4 Gruppe 3: Zusammenschlusskontrolle, §§ 35 ff. GWB

 

1 Drei Arten von Kartellverstößen

Welche Gruppen von Kartellverstößen werden unterschieden?

Drei Gruppen:

  • Wettbewerbsbeschränkende Vereinbarungen, Beschlüsse und abgestimmte Verhaltensweisen, § 1 GWB
  • Marktbeherrschung, sonstiges wettbewerbsbeschränkendes Verhalten, §§ 18 ff. GWB
  • Zusammenschlusskontrolle, §§ 35 ff. GWB

2 Gruppe 1: Wettbewerbsbeschränkende Vereinbarungen, Beschlüsse und abgestimmte Verhaltensweisen, § 1 GWB

Was fällt unter das sog. Kartellverbot des § 1 GWB?

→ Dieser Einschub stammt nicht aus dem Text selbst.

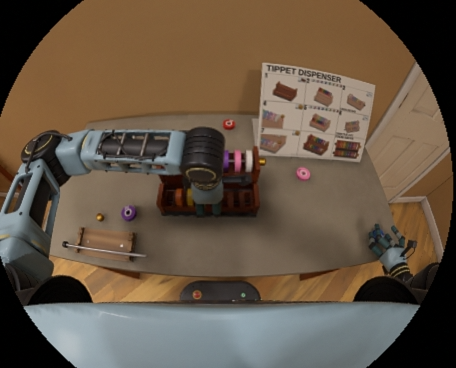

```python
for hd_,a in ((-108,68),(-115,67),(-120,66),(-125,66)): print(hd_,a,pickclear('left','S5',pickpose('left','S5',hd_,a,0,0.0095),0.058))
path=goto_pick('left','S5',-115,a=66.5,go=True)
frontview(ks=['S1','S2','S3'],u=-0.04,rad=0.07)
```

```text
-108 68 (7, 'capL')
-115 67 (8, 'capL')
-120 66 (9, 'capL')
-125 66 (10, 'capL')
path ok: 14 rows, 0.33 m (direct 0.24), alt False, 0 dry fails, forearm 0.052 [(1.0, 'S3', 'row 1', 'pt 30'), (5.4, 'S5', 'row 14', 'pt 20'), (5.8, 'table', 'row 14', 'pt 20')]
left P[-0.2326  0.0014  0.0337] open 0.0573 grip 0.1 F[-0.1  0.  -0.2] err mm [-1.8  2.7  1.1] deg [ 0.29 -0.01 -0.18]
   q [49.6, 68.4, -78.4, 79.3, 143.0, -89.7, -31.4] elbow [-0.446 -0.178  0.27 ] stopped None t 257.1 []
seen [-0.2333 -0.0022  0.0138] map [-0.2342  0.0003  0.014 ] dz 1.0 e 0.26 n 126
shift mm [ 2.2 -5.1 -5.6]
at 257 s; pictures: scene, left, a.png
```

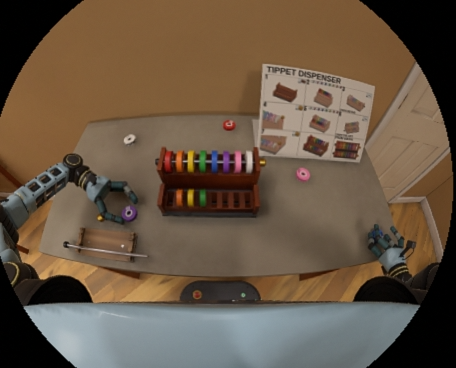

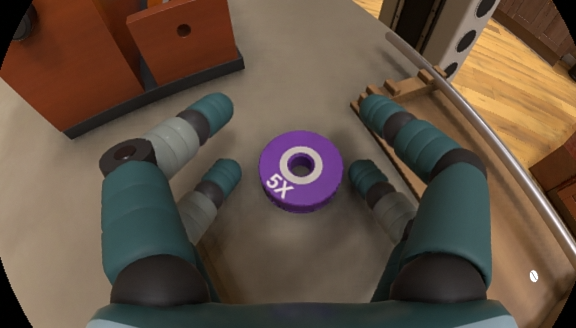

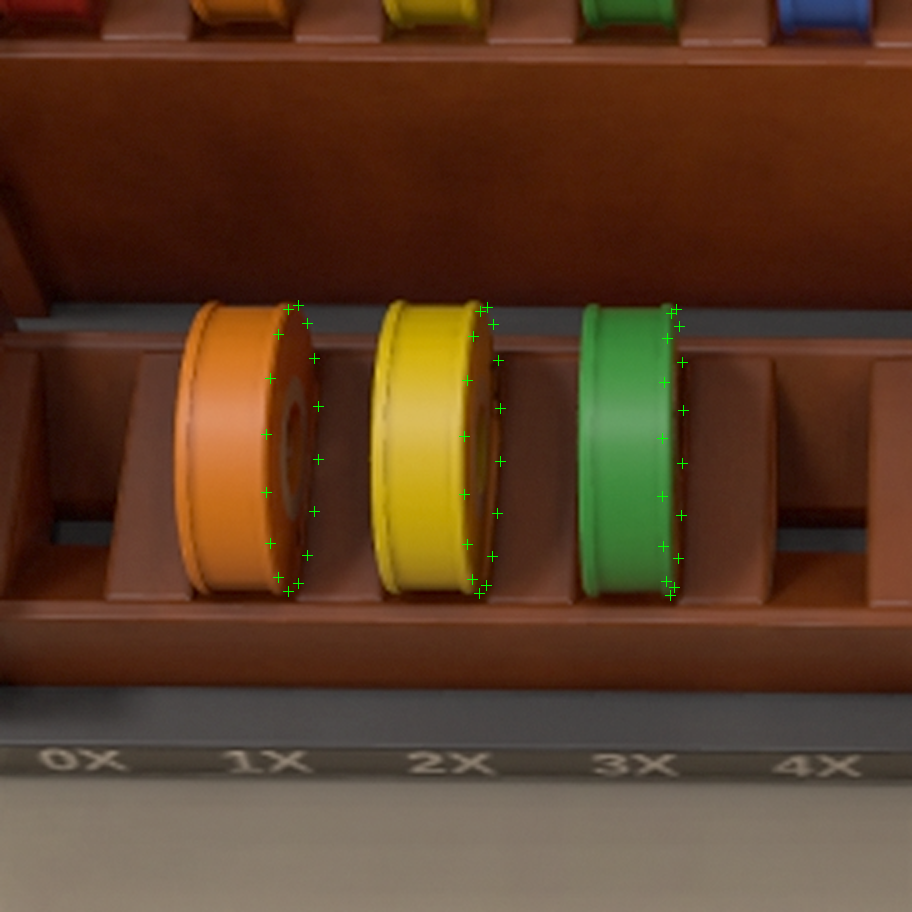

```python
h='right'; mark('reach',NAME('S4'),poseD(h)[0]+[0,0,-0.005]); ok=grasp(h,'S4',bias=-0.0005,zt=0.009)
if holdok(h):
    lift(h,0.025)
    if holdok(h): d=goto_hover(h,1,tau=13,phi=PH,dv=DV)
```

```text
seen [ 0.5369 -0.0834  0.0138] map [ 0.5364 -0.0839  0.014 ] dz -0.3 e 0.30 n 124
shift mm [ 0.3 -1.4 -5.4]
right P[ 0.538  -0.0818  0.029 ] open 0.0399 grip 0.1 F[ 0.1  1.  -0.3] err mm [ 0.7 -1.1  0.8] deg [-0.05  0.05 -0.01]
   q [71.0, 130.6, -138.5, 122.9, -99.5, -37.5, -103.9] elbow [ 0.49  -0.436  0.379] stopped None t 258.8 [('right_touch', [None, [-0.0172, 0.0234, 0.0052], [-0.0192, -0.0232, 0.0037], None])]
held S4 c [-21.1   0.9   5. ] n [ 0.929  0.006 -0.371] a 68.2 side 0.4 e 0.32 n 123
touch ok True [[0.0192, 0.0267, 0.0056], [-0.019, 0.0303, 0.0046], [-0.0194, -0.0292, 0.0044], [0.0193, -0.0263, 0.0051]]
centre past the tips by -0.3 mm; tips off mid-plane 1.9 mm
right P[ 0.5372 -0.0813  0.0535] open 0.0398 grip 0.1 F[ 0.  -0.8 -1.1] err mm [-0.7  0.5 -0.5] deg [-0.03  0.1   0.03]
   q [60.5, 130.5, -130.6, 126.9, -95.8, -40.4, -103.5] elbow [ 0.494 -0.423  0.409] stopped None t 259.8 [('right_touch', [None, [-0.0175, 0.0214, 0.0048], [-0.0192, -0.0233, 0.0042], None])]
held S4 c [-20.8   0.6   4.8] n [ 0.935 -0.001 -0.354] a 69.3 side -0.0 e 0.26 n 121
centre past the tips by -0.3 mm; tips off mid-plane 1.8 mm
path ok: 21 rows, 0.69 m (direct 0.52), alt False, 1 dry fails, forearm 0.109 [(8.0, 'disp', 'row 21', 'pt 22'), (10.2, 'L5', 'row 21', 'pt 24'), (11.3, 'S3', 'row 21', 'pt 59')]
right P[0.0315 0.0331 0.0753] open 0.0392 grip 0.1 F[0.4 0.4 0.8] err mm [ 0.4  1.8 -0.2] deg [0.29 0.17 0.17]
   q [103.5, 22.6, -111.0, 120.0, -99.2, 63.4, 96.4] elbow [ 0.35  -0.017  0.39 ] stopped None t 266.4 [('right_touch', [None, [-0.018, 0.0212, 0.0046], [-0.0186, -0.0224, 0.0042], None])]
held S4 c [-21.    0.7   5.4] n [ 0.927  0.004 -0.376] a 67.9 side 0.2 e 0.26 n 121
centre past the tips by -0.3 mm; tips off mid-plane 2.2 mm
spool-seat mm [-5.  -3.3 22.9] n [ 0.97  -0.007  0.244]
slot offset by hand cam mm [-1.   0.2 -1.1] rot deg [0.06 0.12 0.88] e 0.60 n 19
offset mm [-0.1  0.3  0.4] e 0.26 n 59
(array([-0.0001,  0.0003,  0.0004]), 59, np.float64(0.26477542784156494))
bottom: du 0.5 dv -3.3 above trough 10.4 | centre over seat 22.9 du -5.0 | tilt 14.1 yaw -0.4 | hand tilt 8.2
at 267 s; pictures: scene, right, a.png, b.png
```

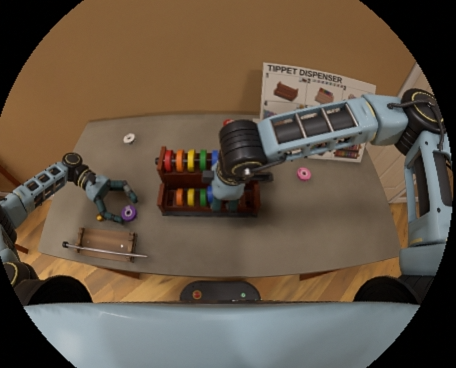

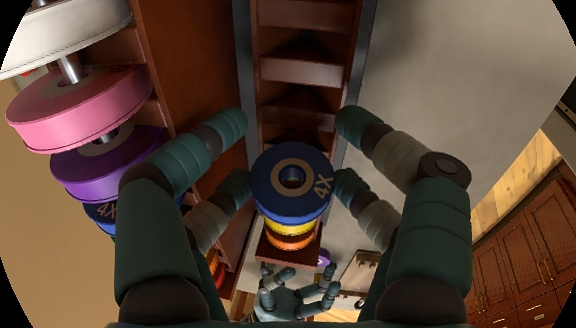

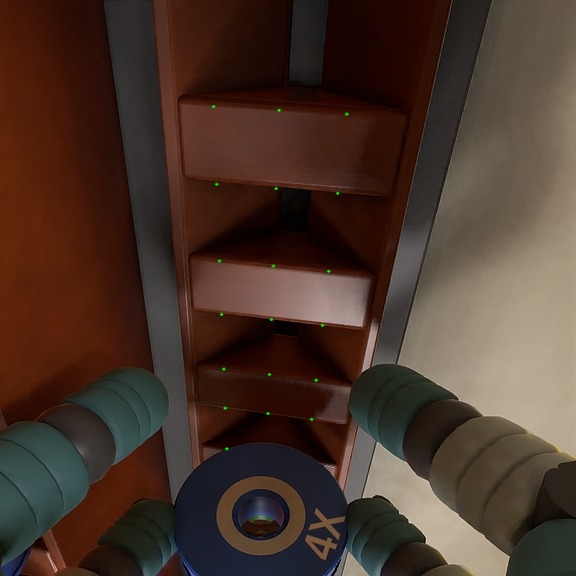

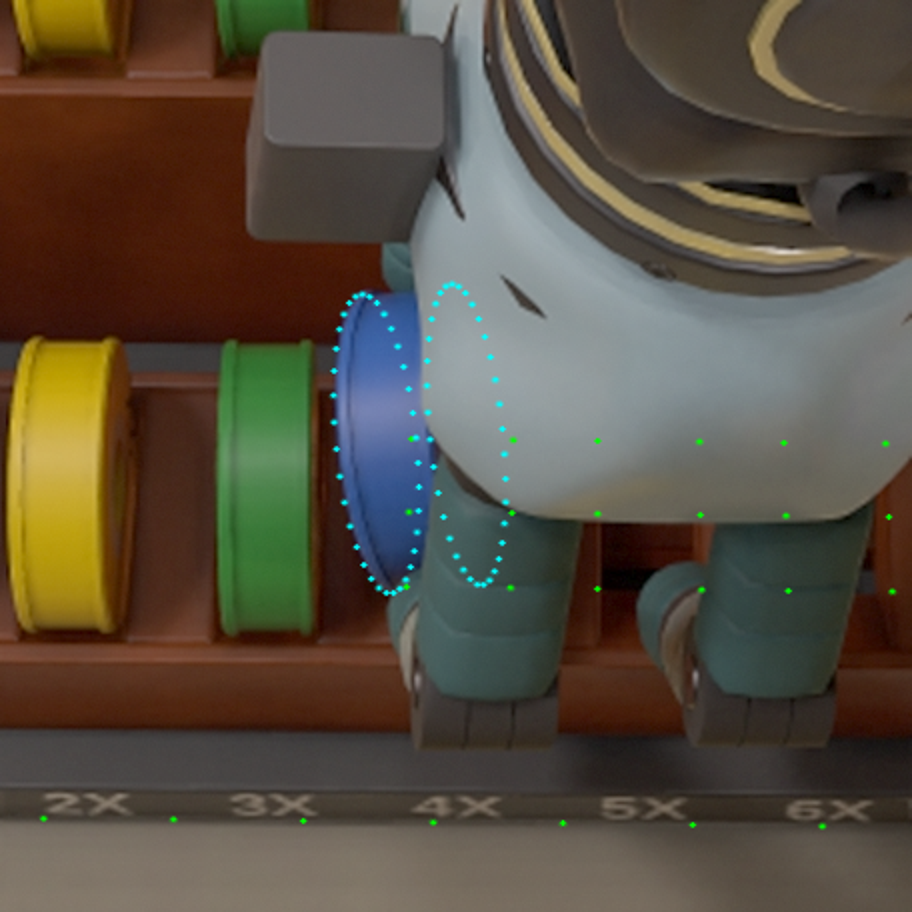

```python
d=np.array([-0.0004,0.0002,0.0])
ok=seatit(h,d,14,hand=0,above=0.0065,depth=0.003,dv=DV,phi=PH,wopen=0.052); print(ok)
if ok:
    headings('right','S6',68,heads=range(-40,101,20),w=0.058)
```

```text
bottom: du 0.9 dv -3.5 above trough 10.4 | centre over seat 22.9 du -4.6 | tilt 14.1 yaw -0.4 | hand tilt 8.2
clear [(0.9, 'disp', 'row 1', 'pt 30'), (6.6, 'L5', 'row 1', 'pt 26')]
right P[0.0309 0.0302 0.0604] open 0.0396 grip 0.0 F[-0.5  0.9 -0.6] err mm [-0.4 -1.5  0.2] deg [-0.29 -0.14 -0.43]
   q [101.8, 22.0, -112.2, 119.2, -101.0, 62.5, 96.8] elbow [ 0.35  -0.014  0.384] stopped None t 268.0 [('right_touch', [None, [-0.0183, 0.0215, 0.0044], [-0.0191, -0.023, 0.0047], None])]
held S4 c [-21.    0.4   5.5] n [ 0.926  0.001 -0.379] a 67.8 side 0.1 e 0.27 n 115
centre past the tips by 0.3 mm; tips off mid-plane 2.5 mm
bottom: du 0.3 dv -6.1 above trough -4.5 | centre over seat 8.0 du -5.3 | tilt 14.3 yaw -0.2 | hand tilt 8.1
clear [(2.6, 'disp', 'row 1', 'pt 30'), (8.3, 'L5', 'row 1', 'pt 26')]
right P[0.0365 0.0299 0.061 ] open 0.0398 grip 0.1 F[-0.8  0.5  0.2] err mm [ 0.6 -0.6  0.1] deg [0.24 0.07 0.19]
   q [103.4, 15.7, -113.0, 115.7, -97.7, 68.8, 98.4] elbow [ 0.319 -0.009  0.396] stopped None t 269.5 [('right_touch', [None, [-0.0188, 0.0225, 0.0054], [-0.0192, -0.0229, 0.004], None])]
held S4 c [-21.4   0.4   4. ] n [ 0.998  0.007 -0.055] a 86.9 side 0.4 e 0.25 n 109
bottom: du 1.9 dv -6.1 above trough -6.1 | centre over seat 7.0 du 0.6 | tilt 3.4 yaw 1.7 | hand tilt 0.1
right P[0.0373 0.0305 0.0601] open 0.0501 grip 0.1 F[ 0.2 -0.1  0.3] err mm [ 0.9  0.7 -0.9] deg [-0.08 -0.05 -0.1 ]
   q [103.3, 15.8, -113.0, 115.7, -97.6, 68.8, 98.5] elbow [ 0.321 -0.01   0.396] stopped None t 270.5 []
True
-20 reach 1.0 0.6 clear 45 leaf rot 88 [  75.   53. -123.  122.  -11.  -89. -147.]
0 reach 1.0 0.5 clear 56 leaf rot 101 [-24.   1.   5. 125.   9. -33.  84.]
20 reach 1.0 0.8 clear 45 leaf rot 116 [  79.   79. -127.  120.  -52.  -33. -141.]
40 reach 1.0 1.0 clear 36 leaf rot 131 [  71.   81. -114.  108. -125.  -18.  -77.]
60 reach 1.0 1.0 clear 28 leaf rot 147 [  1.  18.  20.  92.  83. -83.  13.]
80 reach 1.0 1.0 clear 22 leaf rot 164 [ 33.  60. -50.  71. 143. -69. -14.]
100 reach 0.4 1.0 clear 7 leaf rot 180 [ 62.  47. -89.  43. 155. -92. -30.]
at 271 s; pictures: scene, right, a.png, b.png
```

Nach dem allgemeinen Kartellverbot des § 1 GWB sind unersagt,

  • Vereinbarungen zwischen Unternehmen,
  • Beschlüsse von Unternehmensvereinigungen und aufeinander abgestimmte Verhaltensweisen, die eine Verhinderung, Einschränkung oder Verfälschung des Wettbewerbs bezwecken oder bewirken
  • Beispiel 1: Preise und Liefer-Konditionen

Regeln:

  • Preise und Lieferbedingungen, z.B. Zahlungsfristen, Gewährleistungsfristen, Rabatte, etc. müssen sich frei am Markt entwickeln können
  • Jeder Mitbewerber macht seine eigenen Preise und Lieferbedingungen machen

regelmäßig verboten:

  • Festsetzung von Einkaufs- oder Verkaufspreisen
  • Preise gemeinsam mit Mitbewerber anheben
  • Preisrahmen für bestimmte Produkte festlegen, z.B. Mindestpreise oder Höchstpreise aber auch Unterlagen zur Preisberechnung zu verteilen
  • Nachlässe oder Rabatte abstimmen, z.B. in dem die Höhe festgelegt wird, Rabatte verboten werden
  • Wiederverkaufspreise den nachgelagerten Händlern, sog. vertikale Vereinbarungen, vorgeben von ihnen fordern, systematisch zu überwachen oder sonstigen Druck auszuüben, z.B. indem Bestelllisten dazu vorgedruckte Wiederverkaufspreise enthalten (Ausnahmen können möglich sein, wenn es um Lizenzvereinbarungen für den Technologietransfer bzw. Gruppenfreistel-lungsverordnungen geht)

regelmäßig zulässig:

  • Diskussion von Preisentwicklungen auf dem Lieferantenmarkt
  • Angabe von unverbindlichen Preisempfehlungen an nachgelagerte Ver-triebsunternehmen (evtl. ist das aber im Nicht-EU-Ausland verboten, länder-abhängig!)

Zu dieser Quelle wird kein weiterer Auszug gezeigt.